Biomedical Products Marketer Saves Big With High-Tech Aerogel Cartons

Can thermal-insulated containers increase co-packing's value? American Aerogel's containers cut Advanced BioHealing's shipping costs 40%.

Increases in raw materials and packaging costs are pressuring relationships between product manufacturers and contract packagers. The need to control costs is particularly important in shipping “cold chain” products globally, and pharmaceutical and biopharmaceutical companies are seeking budget-saving alternatives in packaging temperature-sensitive products effectively and shipping them worldwide.

Places to look to ease this pressure include the packaging materials and how they are used. One area that is ripe for review in reducing excessive costs is the capabilities of containers used in shipping temperature-sensitive products. New materials are coming on the market that, when used with the right products, can help medical product manufacturers—and potentially marketers of packaged foods—by keeping the product at the required temperature and also trimming waste during distribution.

Among these materials are thermal insulators, and one of the new ones on the market is Aeroblack, an enhanced form of aerogel, from American Aerogel Corp. In the biomedical industry, Advanced BioHealing Inc., a La Jolla, CA, biotechnology products company, uses Aeroblack panels in its master cases to extend the time that the desired subzero temperature can be maintained inside cartons containing an advanced wound-care product. Besides extended “shelf life,” Advanced BioHealing has reduced the shipping carton size 30% by switching from polyurethane containers and has cut shipping costs by 40%.

In its simplest form, aerogel is a very low-density, low-porosity, open-cell material that is 95% or more air. It consists of a gel of alcohol- and silicon dioxide-based molecules that are linked together. When the mixture is exposed to heat and pressure, the alcohol slowly vaporizes and escapes, leaving the solid material intact as a massive surface area with the capability to maintain temperature-sensitive products under optimum shipping conditions.

Aerogel, also known as “frozen smoke,” has been around since the 1930s in industries such as coatings and insulation. But Dennis Young, American Aerogel CEO, believes the time is right to extend aerogel more widely into packaging.

“The problem has been that it's very difficult to make a monolithic, solid-piece aerogel, such as in cube form,” Young explains. “Aerogels tend to crack, shrink, and powder. Their performance has been better than some competitive products, but not enough to offset cost.”
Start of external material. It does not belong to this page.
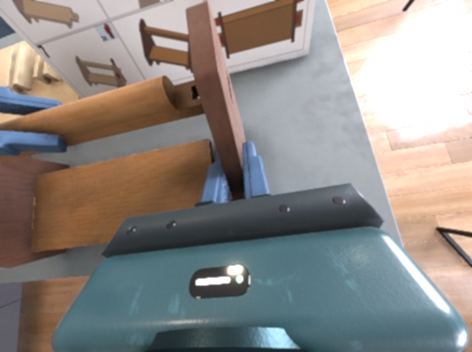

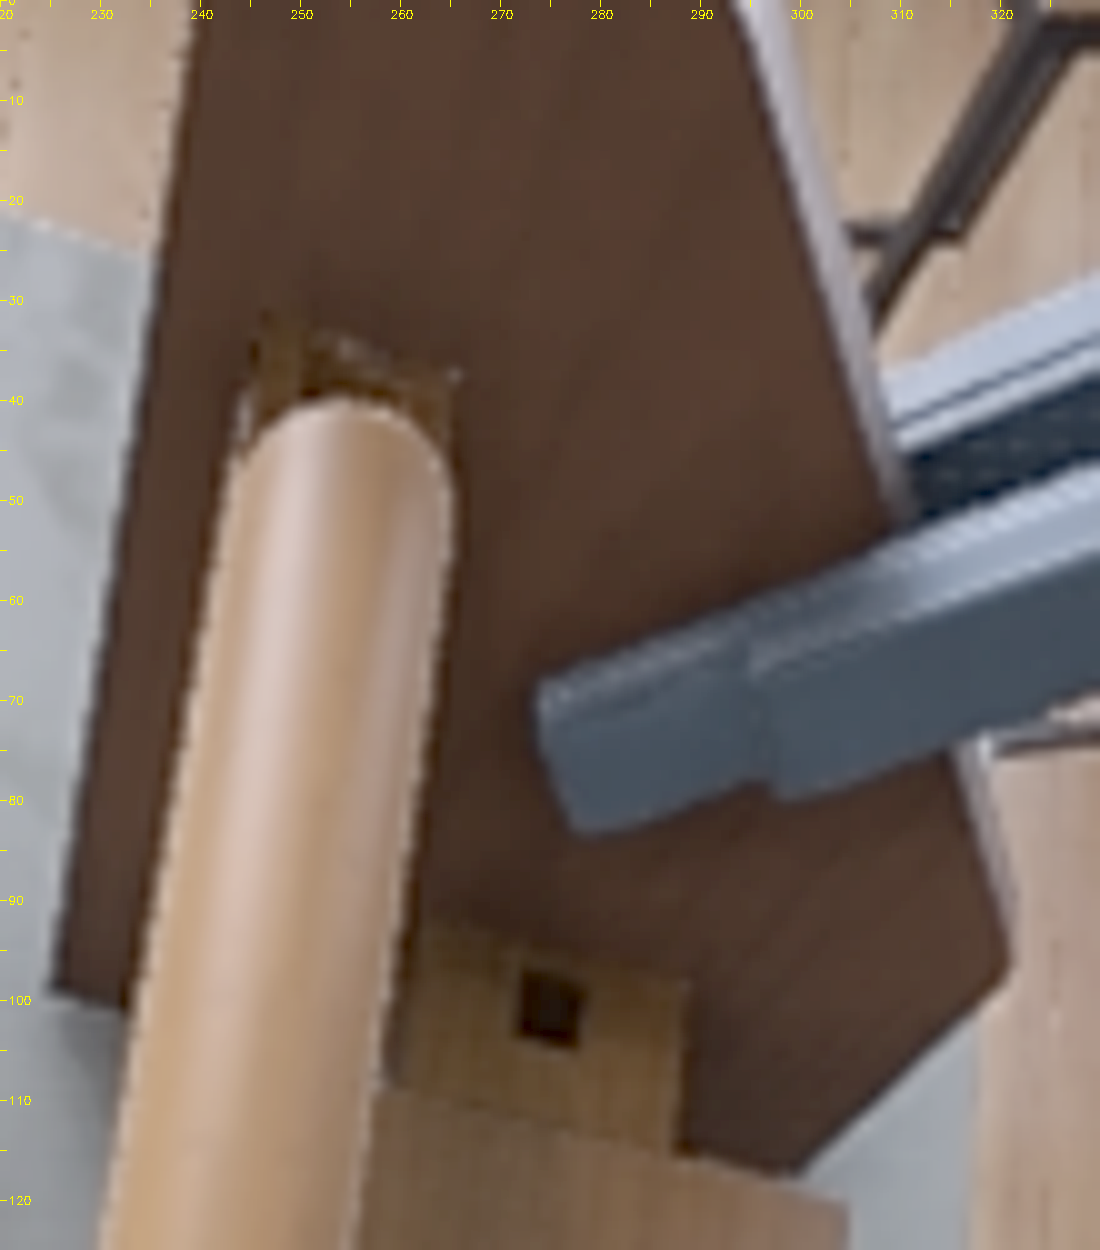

Anticipating demand from product manufacturers, American Aerogel has patented technology under the Aeroblack brand that Young claims has overcome production and cost barriers, while preserving the material's physical properties. “It has the strength to be the core material for a vacuum-insulated panel and to give high performance at a price that's appropriate for the packaging insulation market,” Young says.